In a half-hearted attempt to get back on the proverbial horse, Ed and I went to a couple open houses today. The first one was nice enough – huge and in a good building – but it was sterile and carpeted, and in a lame location. Also, it had no personality and looked out over a Wendy’s parking lot. Good when you have the munchies; not so good when you want to see pretty things instead of cars and concrete.
The second place was very close to the first place Ed and I fell in love with (but had no chance at buying, as it sold early but stayed online for weeks afterward). It had new floors and paint, but the building was in rough shape and literally surrounded by small children – there was an elementary school directly across the street and a day care next door. The entire complex needed a great deal of work to bring it up to code, I’m not looking for a project – I’m looking for a home I can be happy with.
I have very little hope that it’ll happen any time soon, though. Ed keeps telling me to try and have fun with the whole process and something will happen eventually, but I can’t stop thinking about the place we almost had: it was gorgeous and perfect and I want THAT place, not something that may or may not be good enough at some point in the future.
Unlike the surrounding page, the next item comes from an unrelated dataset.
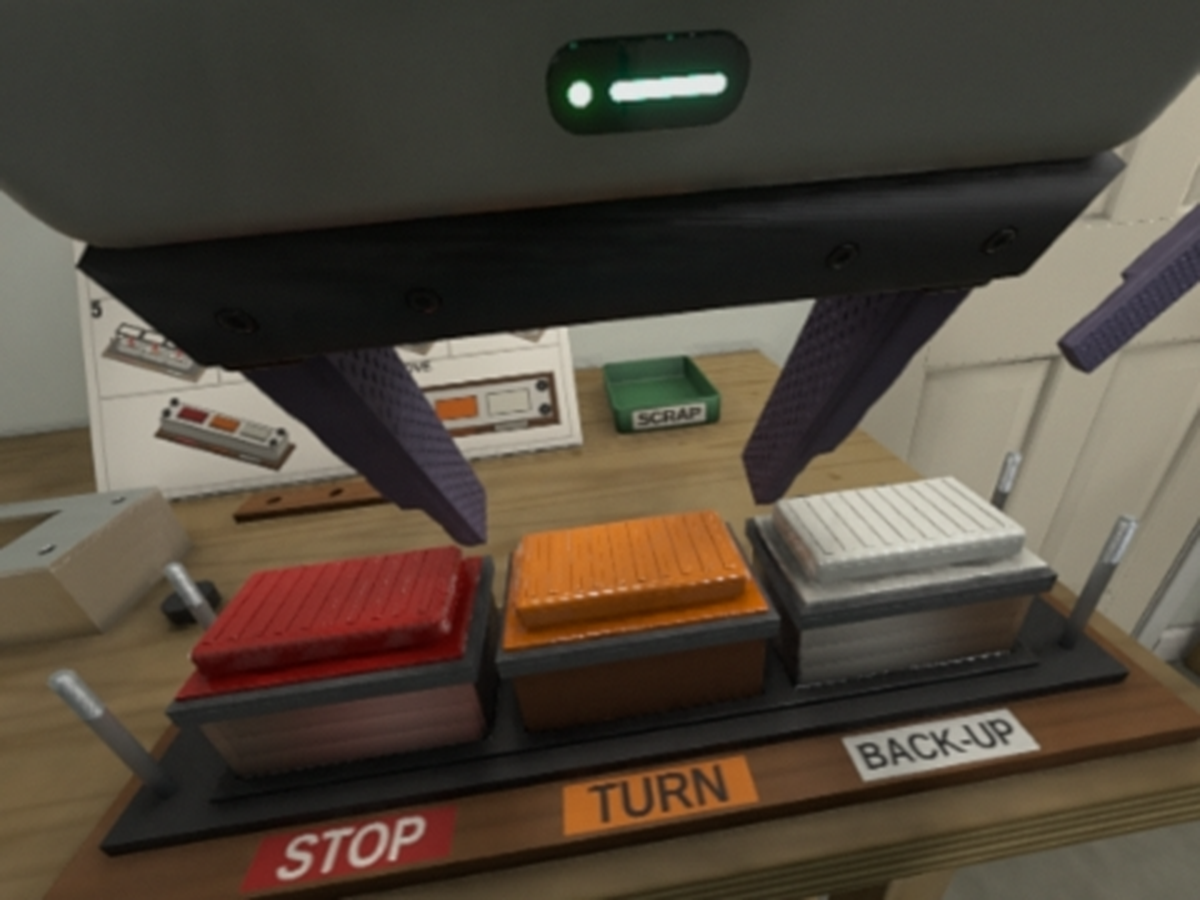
I know I’m being pissy and pessimistic about it all, but that’s how I feel. I don’t currently *care* that things will work out in the end: right now I am upset and in mourning and I don’t want to be told to get over it already. House hunting kind of sucks, and the longer it takes to find a home, the longer we’ll be in this building alone with our stupid neighbours. Plus, I get to spend the next two weekends helping Josh, Shan, Miranda and Reilly all move into their new places. That’ll not be akin to torture at all!
I need to get all the vitriol out of my system before then. I’m happy for my friends, but right now I’m waist-deep in a pity party and don’t want to hear how awesome things are for everyone but us.